Enhancement of bacterial rheotaxis in non-Newtonian fluids

TL;DR

This study reveals that bacteria exhibit significantly enhanced upstream swimming in shear-thinning non-Newtonian fluids, driven by flow-induced torque, with a developed model accurately describing this behavior.

Contribution

It introduces the first experimental and theoretical analysis of bacterial rheotaxis in non-Newtonian fluids, highlighting the impact of shear-thinning properties on bacterial upstream swimming.

Findings

Upstream swimming is enhanced by an order of magnitude in shear-thinning fluids.

A torque promotes bacterial alignment against flow in non-Newtonian fluids.

A theoretical model accurately predicts rheotactic behavior in both Newtonian and shear-thinning fluids.

Abstract

Bacteria often exhibit upstream swimming, which can cause the contamination of biomedical devices and the infection of organs including the urethra or lungs.

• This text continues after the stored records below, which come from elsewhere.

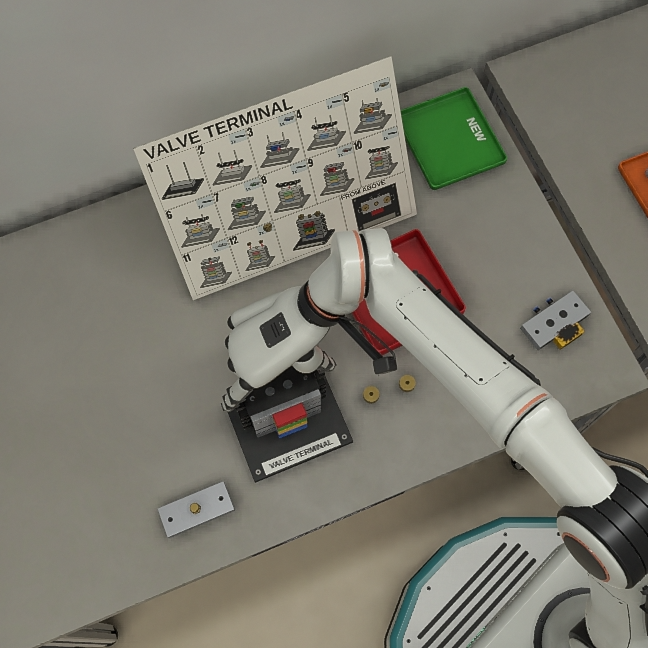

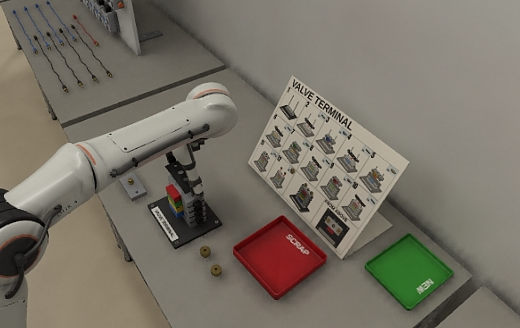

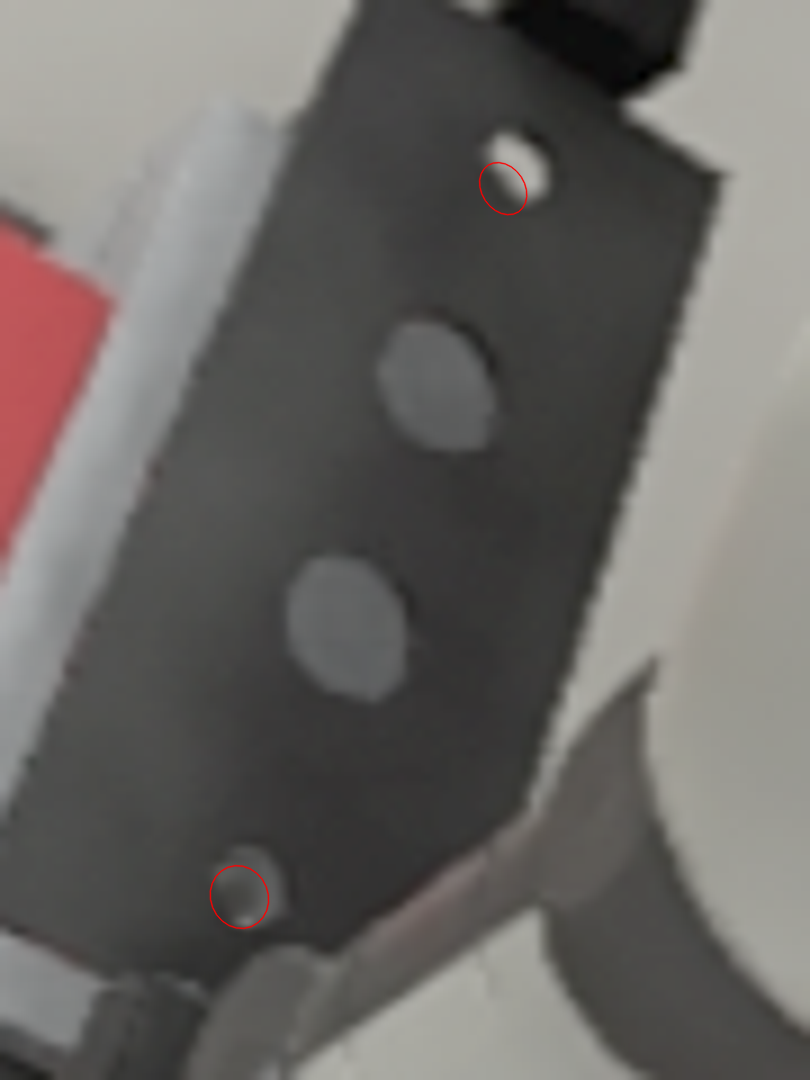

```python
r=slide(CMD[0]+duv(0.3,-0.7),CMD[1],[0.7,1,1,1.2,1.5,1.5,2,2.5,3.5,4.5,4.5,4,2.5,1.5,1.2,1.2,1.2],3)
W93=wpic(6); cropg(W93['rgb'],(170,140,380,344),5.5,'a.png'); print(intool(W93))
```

This process, called rheotaxis, has been studied extensively in Newtonian fluids. However, most microorganisms thrive in non-Newtonian fluids that contain suspended polymers such as mucus and biofilms. Here, we investigate the rheotatic behavior of E. coli near walls in non-Newtonian fluids. Our experiments demonstrate that bacterial upstream swimming is enhanced by an order of magnitude in shear-thinning polymeric fluids relative to Newtonian fluids. This result is explained by direct numerical simulations, revealing a torque that promotes the alignment of bacteria against the flow. From this analysis, we develop a theoretical model that accurately describes experimental rheotatic data in both Newtonian and shear-thinning fluids.